The Renaissance was, most fundamentally, a breaking with the Aristotelian conception of the staid universe, and a subsequent period of questioning and infinite possibility. For artists, whose place and purpose in society had been consistently of absolute importance, these changes were both marvelous and jarring.

The first part of the Renaissance found the artist within the medieval established guilds: workshops that were based on apprenticeship rather than talent. The workshops turned out paintings and sculpture under the authorship of a master, with numerous assistants who had graduated from the tasks of preparing colors and priming canvasses to executing less significant parts of the body or bits of garment. The workshops did turn out the occasional masterpiece, but they just as avidly produced shop signs, architectural décor, armor and tapestry patterns.

A new ruling class was emerging, vying for power with the entrenched nobility, whose chosen position had been held in place in no small part by medieval philosophy. The place of the nobility was neatly up there, not far from God — a position that went unchallenged for many hundreds of years. Along came the merchants, the shipbuilders and empire eradicators, and with them, a whole new philosophy that freed them up, both morally and literally, so they could plunder and grab and still go to heaven. With their sparkling new ideas of liberty, freedom and the infinite possibilities of humankind, came the ascendance of the individual. For artists, this was an extraordinary concept, and one that they proceeded to proclaim as their own.

Master artists began, by the l500s, to develop autonomy in choosing subject matter as well as style. Artists, especially in Italy where court artists were free to travel from patron to patron, instead of being confined to a guild, became the great and enormously well paid superstars of their day. It was the artist who took the recognition of the individual as unfettered genius way beyond anything previously imagined.

The great Renaissance masters that we’re familiar with today were not only recognized in their time by the royalty; they were themselves great lords. Raphael, Titian, Michelangelo, Leonardo, Filippo Lippi all amassed great wealth and power.

The first individualist / "modern" artist was Michelangelo, who dictated his own work from conception to the end, as opposed to working within the collective process, which had always been the standard form. Michelangelo was the first artist to boldly sign his work. Above and beyond the status of lord, he eschewed public honors, titles and distinctions.

He is the first example of the modern, lonely, demonically impelled artist — the first to be completely possessed by his idea and for whom nothing exists but his idea — who feels a deep sense of responsibility towards his gifts and sees a higher and superhuman power in his artistic genius. A degree of sovereignty is attained here, in the light of which all earlier conceptions of artistic freedom fade into nothingness. Now, for the first time, the full emancipation of the artist is achieved; … the patron is exalted by the very act of exalting the artist and praises the artist instead of being praised by him. Charles V stoops to recover the brush which Titian drops, and thinks nothing is more natural than a master like Titian should be waited on by an emperor.

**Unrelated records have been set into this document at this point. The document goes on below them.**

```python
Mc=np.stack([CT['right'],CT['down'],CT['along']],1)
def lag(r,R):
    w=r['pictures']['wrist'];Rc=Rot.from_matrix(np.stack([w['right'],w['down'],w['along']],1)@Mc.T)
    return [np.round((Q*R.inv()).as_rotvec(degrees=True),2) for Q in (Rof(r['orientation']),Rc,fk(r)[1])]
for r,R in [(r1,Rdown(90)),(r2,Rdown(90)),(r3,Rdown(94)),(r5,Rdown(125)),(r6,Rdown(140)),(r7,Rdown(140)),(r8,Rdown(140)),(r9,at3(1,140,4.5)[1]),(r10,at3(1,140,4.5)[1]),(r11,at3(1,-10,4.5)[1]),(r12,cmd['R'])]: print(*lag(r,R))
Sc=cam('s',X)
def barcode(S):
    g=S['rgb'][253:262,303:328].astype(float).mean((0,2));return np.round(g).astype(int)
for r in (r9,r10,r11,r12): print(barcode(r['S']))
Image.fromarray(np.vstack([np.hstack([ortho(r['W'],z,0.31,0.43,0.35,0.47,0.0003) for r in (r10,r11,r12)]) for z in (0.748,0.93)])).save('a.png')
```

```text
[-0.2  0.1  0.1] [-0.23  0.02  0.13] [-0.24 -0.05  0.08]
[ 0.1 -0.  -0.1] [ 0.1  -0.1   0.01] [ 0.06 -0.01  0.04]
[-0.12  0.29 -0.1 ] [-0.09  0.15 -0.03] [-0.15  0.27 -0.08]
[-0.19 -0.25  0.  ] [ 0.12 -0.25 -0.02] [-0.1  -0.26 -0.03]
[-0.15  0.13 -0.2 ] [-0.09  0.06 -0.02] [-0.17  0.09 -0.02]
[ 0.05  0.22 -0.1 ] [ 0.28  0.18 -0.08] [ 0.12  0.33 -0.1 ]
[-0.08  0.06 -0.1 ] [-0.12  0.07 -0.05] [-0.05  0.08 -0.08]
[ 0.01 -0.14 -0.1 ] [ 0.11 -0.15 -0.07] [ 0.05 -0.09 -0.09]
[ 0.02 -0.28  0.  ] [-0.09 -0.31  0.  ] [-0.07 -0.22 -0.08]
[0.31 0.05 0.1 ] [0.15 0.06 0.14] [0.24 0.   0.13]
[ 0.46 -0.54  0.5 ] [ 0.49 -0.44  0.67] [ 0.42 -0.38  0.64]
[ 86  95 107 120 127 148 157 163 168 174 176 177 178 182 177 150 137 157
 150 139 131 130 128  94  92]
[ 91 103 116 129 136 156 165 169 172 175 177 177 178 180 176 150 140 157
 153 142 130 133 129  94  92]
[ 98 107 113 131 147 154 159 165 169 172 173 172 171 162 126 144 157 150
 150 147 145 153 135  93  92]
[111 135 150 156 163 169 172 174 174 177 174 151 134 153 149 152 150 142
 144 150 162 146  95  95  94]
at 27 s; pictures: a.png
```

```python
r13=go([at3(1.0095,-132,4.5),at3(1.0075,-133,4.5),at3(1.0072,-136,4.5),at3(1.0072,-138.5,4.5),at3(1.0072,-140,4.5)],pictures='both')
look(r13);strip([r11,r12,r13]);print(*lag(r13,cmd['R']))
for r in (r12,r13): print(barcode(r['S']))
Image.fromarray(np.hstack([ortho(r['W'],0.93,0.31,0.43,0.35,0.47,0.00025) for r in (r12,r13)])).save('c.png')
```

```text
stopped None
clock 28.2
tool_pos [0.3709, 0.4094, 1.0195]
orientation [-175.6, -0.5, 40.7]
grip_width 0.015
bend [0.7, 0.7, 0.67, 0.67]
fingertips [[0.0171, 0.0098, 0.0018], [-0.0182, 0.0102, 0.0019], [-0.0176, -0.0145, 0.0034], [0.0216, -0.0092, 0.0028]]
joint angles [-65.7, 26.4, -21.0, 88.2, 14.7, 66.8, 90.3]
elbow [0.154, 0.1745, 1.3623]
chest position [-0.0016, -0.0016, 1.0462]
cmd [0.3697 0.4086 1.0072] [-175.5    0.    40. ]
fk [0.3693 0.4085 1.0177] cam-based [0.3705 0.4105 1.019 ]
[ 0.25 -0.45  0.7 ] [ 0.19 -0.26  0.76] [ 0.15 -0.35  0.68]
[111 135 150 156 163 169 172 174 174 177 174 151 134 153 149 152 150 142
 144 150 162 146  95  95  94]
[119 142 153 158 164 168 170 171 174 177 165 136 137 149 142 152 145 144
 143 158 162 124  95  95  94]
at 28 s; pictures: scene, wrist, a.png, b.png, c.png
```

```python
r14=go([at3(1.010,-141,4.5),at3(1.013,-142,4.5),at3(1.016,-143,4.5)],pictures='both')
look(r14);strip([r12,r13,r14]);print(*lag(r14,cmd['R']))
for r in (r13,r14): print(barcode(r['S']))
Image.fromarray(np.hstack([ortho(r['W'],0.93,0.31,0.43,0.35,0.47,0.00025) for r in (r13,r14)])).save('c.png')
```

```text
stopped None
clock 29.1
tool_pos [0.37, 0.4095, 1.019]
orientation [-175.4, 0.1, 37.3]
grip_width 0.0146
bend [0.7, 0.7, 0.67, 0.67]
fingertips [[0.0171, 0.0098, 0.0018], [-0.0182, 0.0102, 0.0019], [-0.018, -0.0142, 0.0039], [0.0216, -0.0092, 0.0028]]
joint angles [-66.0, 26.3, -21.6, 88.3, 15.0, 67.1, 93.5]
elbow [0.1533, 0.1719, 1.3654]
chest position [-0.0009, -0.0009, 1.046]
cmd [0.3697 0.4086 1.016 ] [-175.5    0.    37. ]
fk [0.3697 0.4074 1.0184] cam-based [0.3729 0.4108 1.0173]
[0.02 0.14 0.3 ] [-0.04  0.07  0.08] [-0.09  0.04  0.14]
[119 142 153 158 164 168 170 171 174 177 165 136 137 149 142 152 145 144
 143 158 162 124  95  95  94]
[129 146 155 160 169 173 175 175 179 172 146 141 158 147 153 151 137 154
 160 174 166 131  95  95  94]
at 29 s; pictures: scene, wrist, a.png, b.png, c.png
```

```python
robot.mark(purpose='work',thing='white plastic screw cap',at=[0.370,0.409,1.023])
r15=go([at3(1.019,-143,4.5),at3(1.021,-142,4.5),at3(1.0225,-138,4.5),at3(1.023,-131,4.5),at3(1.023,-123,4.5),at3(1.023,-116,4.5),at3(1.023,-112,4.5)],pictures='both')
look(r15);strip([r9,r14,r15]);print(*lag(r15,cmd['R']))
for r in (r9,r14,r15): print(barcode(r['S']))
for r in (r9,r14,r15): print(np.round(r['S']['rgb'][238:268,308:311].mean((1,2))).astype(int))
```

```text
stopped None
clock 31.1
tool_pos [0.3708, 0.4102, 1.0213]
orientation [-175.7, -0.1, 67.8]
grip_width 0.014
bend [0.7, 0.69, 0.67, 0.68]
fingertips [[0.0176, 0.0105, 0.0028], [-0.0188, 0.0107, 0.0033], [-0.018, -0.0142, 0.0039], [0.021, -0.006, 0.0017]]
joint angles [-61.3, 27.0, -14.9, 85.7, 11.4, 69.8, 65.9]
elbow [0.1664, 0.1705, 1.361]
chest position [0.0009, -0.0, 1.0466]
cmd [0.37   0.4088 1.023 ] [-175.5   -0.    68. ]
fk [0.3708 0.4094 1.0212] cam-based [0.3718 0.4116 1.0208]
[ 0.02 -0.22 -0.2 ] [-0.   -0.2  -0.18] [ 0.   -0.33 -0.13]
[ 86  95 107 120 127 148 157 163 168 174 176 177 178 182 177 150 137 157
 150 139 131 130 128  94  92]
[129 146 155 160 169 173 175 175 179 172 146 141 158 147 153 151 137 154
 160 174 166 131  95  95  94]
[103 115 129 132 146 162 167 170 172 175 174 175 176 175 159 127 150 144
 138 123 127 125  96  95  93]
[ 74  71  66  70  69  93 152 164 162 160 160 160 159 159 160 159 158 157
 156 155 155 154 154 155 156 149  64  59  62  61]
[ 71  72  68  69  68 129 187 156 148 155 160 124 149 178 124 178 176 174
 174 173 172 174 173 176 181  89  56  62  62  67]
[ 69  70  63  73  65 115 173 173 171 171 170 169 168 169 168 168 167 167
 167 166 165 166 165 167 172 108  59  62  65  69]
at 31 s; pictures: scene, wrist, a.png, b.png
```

(from The Social History of Art, Vol I, Arnold Hauser, l95l)

corbet.jpg (8881 bytes)  

Gustav Corbet, Self Portrait with Pipe

Bohemian artist Gustav Corbet was a leading figure in the bohemian art movement of the 1850’s.

What now emerges is the concept of artist as genius, clearly in opposition to the artist as craftsperson, working his/her way through years of apprenticeship. With the recognition of genius comes a revolutionary classlessness: Filippo Lippi, for instance, was the son of a butcher.

The modernity of the artistic notion has to be understood by unraveling the subtle and cataclysmic changes that took place in European society, as this civilization in general changed from a feudal structure of inflexibility and predetermination, to a bourgeois ruling order in which the overriding ethos became: WHAT WORKS IS TRUE.

Science was replacing mysticism and magic, and the artist became not so much a visionary of God as a replicator of what is real.

The French Revolution of l789 was the culmination of this struggle between the feudal world of nobility rule and the bourgeois world of rule by accumulated wealth. The catastrophic effect of this social upsurge on the artist remains with us to this day.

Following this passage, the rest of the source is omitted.